Interestingly, the decline in the platelet count was more pronounced in the UFH group. This often described phenomenon of decreasing platelet numbers [
5,
9] seems to be related to the ECMO device, possibly the pump unit, itself [
29]. Whether heparin has an additional, independent effect on platelets—which may not occur with Argatroban—needs to be investigated in more detail, in particular due to the numerical inclusion imbalances between the Argatroban and the UFH group.
Besides bleeding, other complications with an important impact on outcome are thromboembolism [
4,
30] and technical issues of the ECMO device caused by clotting. The incidence of thrombosis in patients requiring vvECMO support ranges from 0 to 85% [
4]. Most previous studies reporting on the use of Argatroban during ECMO therapy included patients with type II HIT [
8,
12]. However, HIT is associated with high rates of thromboembolism and hence lower survival rates [
10]; therefore, a direct comparison with the current analysis that excludes patients with HIT is not feasible. The largest study on thromboembolism during vvECMO therapy to date reports incidences of any type of thrombosis of 62% [
4], and the fraction of 28% clinically significant thromboembolic events was comparable to that of the Argatroban group in this study. Eventually, Argatroban may be an alternative in cohorts with a high risk for thromboembolism such as COVID-19 patients [
31] due to its antithrombotic action, presumably also working in already formed clots, and its potential anti-inflammatory, and theoretical antiviral characteristics [
32]. Technical complications related to clotting were similar. In 2004, Young et al. [
33] found decreased thrombin generation in ECMO patients anticoagulated with Argatroban in comparison to UFH, but this observation has not been transferred into clinical practice so far.

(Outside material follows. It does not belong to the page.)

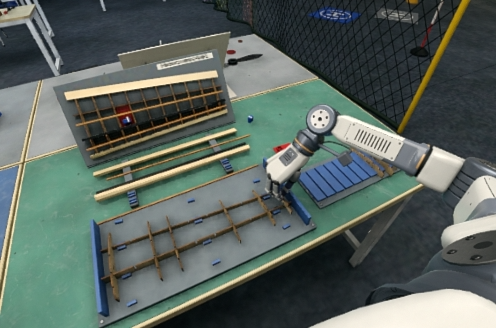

It is likely that aPTT is not the best parameter to monitor anticoagulation with Argatroban and other parameters such as ecarin clotting time may be superior [
28]. Yet, aPTT is widely available in clinical practice and has been frequently used to control anticoagulation with Argatroban in ECMO and non-ECMO patients [
8,
11,
12,
34]. Alternatives such as Argatroban concentration or plasma-diluted thrombin time that are not influenced by various other factors such as D-Dimers and coagulopathy have no ceiling effect like aPTT and remain valid at higher ranges [
10,
27,
35,
36]. In the current analysis, Argatroban concentrations only moderately correlated with aPTT levels. However, a therapeutic target range according to clinical efficacy has not yet been defined. In their case report, Kennedy et al. suggested a range of 0.4–1.2 μg/ml but did not provide any further evidence [
37]. Technical complications such as pump or oxygenator failure were comparable between the two groups in our analysis and similar to previous reports [
38]. By trend, successful discharge from hospital was higher in the Argatroban group; however, our study was not powered for outcome.
Limitations
This single-center retrospective study was conducted by staff with considerable experience in the use of Argatroban. Therefore, some singularities of Argatroban were known before the initiation of the study, for instance the need of a very low initiation dose and a stepwise increase during the further treatment course. A direct causal relationship cannot be inferred due to the study’s design. Patients with cardiogenic shock during veno-arterial (va) ECMO therapy were excluded a priori to avoid cases of liver failure, for which Argatroban is contraindicated. A systematic bias may have occurred since the classification of bleeding events is limited in retrospective studies. To address this issue, we also reported the daily need of RBC transfusion. Our study included patients from a time period of 13 years. We cannot exclude that some details of management had changed over time; however, standards of care, persons in charge and technical set-up remained essentially the same so that outcome data are comparable to results previously published by our research group.
Finally, due to the limited number of patients treated with Argatroban, small effects and differences may have been missed, and future prospective studies should involve larger cohorts.